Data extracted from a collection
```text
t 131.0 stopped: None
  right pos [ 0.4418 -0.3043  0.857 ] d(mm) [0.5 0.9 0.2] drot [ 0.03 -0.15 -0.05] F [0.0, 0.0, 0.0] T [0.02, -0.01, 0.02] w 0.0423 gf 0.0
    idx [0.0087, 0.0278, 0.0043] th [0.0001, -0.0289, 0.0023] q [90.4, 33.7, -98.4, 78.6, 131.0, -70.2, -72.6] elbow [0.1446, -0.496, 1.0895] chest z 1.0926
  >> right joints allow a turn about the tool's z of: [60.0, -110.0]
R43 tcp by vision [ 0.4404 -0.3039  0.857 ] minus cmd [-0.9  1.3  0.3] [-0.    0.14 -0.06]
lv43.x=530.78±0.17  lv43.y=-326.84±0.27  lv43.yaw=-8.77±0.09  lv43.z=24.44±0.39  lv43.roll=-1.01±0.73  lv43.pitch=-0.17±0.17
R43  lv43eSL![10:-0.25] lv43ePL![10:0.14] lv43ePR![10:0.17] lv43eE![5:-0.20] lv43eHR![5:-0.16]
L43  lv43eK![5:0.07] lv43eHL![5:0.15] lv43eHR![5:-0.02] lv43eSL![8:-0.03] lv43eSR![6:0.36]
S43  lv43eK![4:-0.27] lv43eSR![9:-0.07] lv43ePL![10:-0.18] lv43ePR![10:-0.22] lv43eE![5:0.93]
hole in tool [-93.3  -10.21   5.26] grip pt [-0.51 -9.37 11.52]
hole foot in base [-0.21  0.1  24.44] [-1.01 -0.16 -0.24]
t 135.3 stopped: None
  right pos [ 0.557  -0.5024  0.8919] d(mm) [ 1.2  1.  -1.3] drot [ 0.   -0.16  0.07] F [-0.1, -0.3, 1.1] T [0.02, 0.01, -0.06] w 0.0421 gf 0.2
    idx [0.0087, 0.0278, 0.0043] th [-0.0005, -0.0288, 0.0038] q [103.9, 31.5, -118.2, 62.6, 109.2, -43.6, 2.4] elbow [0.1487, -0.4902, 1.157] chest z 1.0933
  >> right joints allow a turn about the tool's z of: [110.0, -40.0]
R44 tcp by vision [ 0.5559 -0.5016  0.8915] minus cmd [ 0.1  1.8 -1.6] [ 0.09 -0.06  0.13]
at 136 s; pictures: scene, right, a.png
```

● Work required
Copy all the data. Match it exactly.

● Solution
```text
t 131.0 stopped: None
  right pos [ 0.4418 -0.3043  0.857 ] d(mm) [0.5 0.9 0.2] drot [ 0.03 -0.15 -0.05] F [0.0, 0.0, 0.0] T [0.02, -0.01, 0.02] w 0.0423 gf 0.0
    idx [0.0087, 0.0278, 0.0043] th [0.0001, -0.0289, 0.0023] q [90.4, 33.7, -98.4, 78.6, 131.0, -70.2, -72.6] elbow [0.1446, -0.496, 1.0895] chest z 1.0926
  >> right joints allow a turn about the tool's z of: [60.0, -110.0]
R43 tcp by vision [ 0.4404 -0.3039  0.857 ] minus cmd [-0.9  1.3  0.3] [-0.    0.14 -0.06]
lv43.x=530.78±0.17  lv43.y=-326.84±0.27  lv43.yaw=-8.77±0.09  lv43.z=24.44±0.39  lv43.roll=-1.01±0.73  lv43.pitch=-0.17±0.17
R43  lv43eSL![10:-0.25] lv43ePL![10:0.14] lv43ePR![10:0.17] lv43eE![5:-0.20] lv43eHR![5:-0.16]
L43  lv43eK![5:0.07] lv43eHL![5:0.15] lv43eHR![5:-0.02] lv43eSL![8:-0.03] lv43eSR![6:0.36]
S43  lv43eK![4:-0.27] lv43eSR![9:-0.07] lv43ePL![10:-0.18] lv43ePR![10:-0.22] lv43eE![5:0.93]
hole in tool [-93.3  -10.21   5.26] grip pt [-0.51 -9.37 11.52]
hole foot in base [-0.21  0.1  24.44] [-1.01 -0.16 -0.24]
t 135.3 stopped: None
  right pos [ 0.557  -0.5024  0.8919] d(mm) [ 1.2  1.  -1.3] drot [ 0.   -0.16  0.07] F [-0.1, -0.3, 1.1] T [0.02, 0.01, -0.06] w 0.0421 gf 0.2
    idx [0.0087, 0.0278, 0.0043] th [-0.0005, -0.0288, 0.0038] q [103.9, 31.5, -118.2, 62.6, 109.2, -43.6, 2.4] elbow [0.1487, -0.4902, 1.157] chest z 1.0933
  >> right joints allow a turn about the tool's z of: [110.0, -40.0]
R44 tcp by vision [ 0.5559 -0.5016  0.8915] minus cmd [ 0.1  1.8 -1.6] [ 0.09 -0.06  0.13]
at 136 s; pictures: scene, right, a.png
```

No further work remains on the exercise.